Many of us will pause today to embrace this start of a new year with resolutions to be better people.
But whether we’re willing to do more than say out with the old calendar and in with the new one is still to be determined, of course.
Yet, it’s still as if when we turn the final page on 2019 we are given still another opportunity to do the right thing and be a force for good.
We’ll exchange hopes for happiness and good fortune in 2020 much like we did gifts a week ago for Christmas. We also will take time to remember others and many will continue to open their hearts to help charitable causes.
And perhaps we’ll remember the spirit of the season — that of kindness, charity and love for others.
Yet, like some kind of dark cloud or gnawing pain that just won’t go away there is also something like a particular dread about this new year.
Though our personal challenges and worries may never be more clear than today, many shudder at the thought of the trials to looming larger by the day for our country.
It’s not just the upcoming state and national elections, the impeachment trial or even the regular session of the Legislature and so on that’s causing this dismay.
Perhaps the House of Representatives’ impeachment vote was most emblematic of the true underlying concern in these hyper-partisan times.
That vote Dec. 18 was very bad news for the legacy of President Trump, despite what happens in his Senate trial or at the polls in November.

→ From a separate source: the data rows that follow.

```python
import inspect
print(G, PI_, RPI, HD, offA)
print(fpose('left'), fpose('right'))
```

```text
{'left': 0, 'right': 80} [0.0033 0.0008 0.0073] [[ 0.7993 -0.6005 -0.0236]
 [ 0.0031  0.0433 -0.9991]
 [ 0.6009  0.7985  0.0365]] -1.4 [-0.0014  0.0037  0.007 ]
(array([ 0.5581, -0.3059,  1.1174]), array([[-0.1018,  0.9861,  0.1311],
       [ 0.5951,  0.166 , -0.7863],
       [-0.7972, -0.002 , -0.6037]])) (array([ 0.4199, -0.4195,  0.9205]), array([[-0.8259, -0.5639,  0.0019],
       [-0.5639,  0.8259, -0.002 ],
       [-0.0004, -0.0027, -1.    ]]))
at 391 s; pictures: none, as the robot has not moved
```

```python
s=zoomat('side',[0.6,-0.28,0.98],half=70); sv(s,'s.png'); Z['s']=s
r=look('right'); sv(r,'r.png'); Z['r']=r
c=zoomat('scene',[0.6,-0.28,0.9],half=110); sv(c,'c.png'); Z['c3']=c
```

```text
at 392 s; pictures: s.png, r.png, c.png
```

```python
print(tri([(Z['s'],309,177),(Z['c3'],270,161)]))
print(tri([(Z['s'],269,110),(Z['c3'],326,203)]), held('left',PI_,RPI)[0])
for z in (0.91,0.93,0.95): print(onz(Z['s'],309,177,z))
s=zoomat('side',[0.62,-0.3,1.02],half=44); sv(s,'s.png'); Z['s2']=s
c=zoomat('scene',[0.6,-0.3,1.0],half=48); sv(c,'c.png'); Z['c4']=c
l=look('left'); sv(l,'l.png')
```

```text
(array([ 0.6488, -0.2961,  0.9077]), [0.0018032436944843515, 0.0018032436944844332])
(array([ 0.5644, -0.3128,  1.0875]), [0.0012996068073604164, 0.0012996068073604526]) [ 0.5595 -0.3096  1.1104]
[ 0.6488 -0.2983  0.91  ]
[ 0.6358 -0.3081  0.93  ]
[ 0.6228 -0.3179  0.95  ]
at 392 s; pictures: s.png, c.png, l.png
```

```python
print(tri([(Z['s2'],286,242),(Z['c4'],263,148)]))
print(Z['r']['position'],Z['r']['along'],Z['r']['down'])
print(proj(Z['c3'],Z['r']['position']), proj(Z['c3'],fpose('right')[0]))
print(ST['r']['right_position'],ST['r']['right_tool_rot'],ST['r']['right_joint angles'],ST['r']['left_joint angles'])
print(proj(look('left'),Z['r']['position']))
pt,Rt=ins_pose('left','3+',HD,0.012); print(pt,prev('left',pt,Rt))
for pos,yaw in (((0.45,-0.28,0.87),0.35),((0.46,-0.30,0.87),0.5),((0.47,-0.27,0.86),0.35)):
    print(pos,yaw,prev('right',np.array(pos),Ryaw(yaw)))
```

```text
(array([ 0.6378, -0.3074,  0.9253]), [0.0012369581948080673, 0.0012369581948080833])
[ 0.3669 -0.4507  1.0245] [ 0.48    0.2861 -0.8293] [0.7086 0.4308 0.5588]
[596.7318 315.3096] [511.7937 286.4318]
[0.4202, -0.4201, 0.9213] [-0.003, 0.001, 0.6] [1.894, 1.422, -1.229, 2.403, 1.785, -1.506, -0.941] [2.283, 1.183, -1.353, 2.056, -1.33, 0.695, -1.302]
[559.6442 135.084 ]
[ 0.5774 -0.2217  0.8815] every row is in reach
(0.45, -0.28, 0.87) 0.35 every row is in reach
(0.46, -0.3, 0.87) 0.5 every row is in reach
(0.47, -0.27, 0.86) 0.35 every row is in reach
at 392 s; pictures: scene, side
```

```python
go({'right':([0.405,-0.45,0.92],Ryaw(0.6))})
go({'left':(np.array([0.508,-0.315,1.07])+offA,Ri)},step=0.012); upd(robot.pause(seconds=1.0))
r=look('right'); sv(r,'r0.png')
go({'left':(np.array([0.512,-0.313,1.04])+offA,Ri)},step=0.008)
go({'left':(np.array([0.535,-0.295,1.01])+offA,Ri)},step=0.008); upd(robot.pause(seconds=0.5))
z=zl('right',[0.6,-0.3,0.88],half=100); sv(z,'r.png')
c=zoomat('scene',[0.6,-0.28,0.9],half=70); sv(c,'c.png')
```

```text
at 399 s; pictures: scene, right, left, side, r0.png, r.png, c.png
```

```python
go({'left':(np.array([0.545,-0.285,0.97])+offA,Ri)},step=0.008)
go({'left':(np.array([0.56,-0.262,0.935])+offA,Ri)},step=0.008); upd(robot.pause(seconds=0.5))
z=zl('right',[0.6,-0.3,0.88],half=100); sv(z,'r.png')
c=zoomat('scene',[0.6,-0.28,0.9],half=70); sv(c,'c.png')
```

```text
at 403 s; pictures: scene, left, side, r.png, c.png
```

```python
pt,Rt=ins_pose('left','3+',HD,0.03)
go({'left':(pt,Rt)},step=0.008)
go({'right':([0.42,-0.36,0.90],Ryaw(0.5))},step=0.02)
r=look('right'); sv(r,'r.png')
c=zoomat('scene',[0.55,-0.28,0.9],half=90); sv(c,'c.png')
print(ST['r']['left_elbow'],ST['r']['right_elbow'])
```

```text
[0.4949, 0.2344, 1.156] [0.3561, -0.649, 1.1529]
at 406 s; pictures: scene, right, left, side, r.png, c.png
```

But what was truly disconcerting for our country, 197 Republicans voted against impeachment, and all 233 Democrats believed equally strongly the other way.
You have to believe that the issues in this vote were too complex, or self-evident, and those men and women too intelligent to arrive at such a strictly partisan vote.
But it’s obvious that individual conscience and thought as a moral compass of government has gone astray.
That is, such voting has stuck us with a government divided by party — where our leaders look to their party loyalty instead of that to their country or their conscience.
We will undoubtedly see this same kind of tribal voting at the polls this year and during the legislative session and continuing in Congress, despite the gravity of these times.
Some will argue in the coming months that the conduct of the president matters. As does the conduct of the members of the House and the Senate as well as our own.
But we believe, more importantly the Constitution of our country and the rule of law matters most — more than either party or our politics.
It’s our hope that we resolve in the coming year to look beyond regimented partisan voting and politics.
We are often more inclined to look for the good in others and practice more patience at this time of the year.
Why not keep that spirit in our hearts and consicence throughout the coming year.